I use in that folder in case you want to give it a try.

Now on Merrifield dwc3_get_extcon() doesn't do anything but call
extcon_get_extcon_dev() which doesn't touch any hardware or interact
with other drivers, so assuming

So current v6.0 has: dwc3_get_extcon - dwc3_get_dr_mode - ... -
dwc3_core_init - .. - dwc3_core_init_mode (not working)

I changed to: dwc3_get_dr_mode - dwc3_get_extcon - .. - dwc3_core_init -
.. - dwc3_core_init_mode (no change)

Then to: dwc3_get_dr_mode - .. - dwc3_core_init - .. - dwc3_get_extcon -
dwc3_core_init_mode (works)
still holds(did you double check that with vanilla v6.0?) the only
I didn't check
difference that I can see is execution timings. It seems to me it's
either an extra delay added by execution of  extcon_get_extcon_dev()
(unlikely) or multiple partial probes that include dwc3_core_init()
that change things. You can try to check the latter by adding an
artificial probe deferral point after dwc3_core_init(). Something like
(didn't test this):

modified   drivers/usb/dwc3/core.c
@@ -1860,6 +1860,10 @@ static int dwc3_probe(struct platform_device *pdev)
    goto err3;

    ret = dwc3_core_init(dwc);
+ static int deferral_counter = 0;
+ if (deferral_counter++ < 9) /* I counted 9 deferrals in my testing */
+ ret = -EPROBE_DEFER;
+
    if (ret) {
    dev_err_probe(dev, ret, "failed to initialize core\n");
    goto err4;
Not sure how you wanted this tested. So I assume on vanilla booting from
btrfs on eemc. It crashes but maybe the trace is usefull. After crash it
continues but no USB appears at all.

I think you'll have to experiment with that code placement to emulate
a deferred probe for the old location of "get extcon".  I'd focus on
figuring out the root filesystem variable first before trying to get
this to work.

Yes, did that as described above. I think that "rootfstype=btrfs" causes some ordering issue, like as if xhci goes to soon. It goes before:

spi_master spi5: GPIO lookup for consumer cs

while tusb1210 when it does probe starts with:

tusb1210 dwc3.0.auto.ulpi: GPIO lookup for consumer reset

and xhci follow later.

To be explicit, at this point I don't think the revert is really
warranted. I'm also happy to reply/help you with suggestions, but you
are going to have to start driving this.

I agree that reverting based on a "regression" can not be concluded here as dwc3 on merrifield never worked without an out-of-tree patch. And your patch makes that out-of-tree patch obsolete - that's a good thing.

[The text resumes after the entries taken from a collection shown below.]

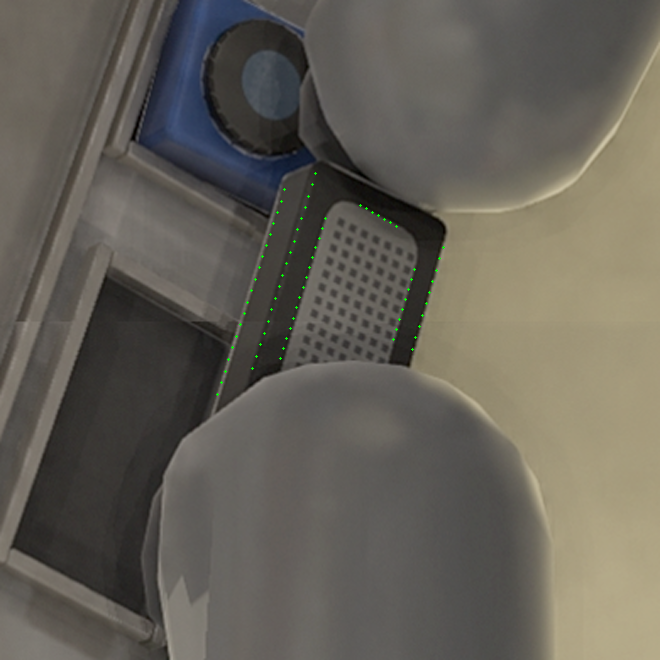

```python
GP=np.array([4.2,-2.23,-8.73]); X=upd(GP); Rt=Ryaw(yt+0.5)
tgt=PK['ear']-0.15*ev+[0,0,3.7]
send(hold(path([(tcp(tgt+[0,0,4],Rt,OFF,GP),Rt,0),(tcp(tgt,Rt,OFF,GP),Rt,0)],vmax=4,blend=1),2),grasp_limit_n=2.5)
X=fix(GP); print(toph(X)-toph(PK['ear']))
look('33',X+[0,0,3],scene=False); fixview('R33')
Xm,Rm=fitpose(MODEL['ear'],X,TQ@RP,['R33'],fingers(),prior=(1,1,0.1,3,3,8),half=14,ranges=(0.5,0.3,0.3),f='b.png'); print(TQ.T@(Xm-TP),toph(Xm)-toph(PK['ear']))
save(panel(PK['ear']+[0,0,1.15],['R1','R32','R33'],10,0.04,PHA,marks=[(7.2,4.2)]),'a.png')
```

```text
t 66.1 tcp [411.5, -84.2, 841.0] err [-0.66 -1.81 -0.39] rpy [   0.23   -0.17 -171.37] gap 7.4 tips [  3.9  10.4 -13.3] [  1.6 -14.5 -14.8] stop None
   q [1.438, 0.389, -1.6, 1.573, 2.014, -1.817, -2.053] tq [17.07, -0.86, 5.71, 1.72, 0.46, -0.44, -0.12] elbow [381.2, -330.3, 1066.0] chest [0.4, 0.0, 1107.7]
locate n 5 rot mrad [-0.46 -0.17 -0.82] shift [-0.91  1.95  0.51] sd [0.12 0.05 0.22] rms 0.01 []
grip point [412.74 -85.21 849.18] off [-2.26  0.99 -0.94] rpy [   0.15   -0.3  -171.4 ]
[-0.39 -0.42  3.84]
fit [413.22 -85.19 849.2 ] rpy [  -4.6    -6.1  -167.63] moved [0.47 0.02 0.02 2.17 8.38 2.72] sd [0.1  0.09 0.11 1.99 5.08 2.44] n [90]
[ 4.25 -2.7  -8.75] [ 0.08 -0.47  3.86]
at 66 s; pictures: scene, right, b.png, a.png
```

But I do think your patch is exposing an older issue that makes dwc3 sensitive to ordering. I would very much appreciate if you could try "rootfstype=btrfs" to reproduce. It think it would be a good thing to resolve it so that the effort here has not been for nothing.

My next step will be to move around the code placement as you suggest. (I can spend a few hours in the evenings only as this is not my day job, so explains if I'm a bit slow to respond here).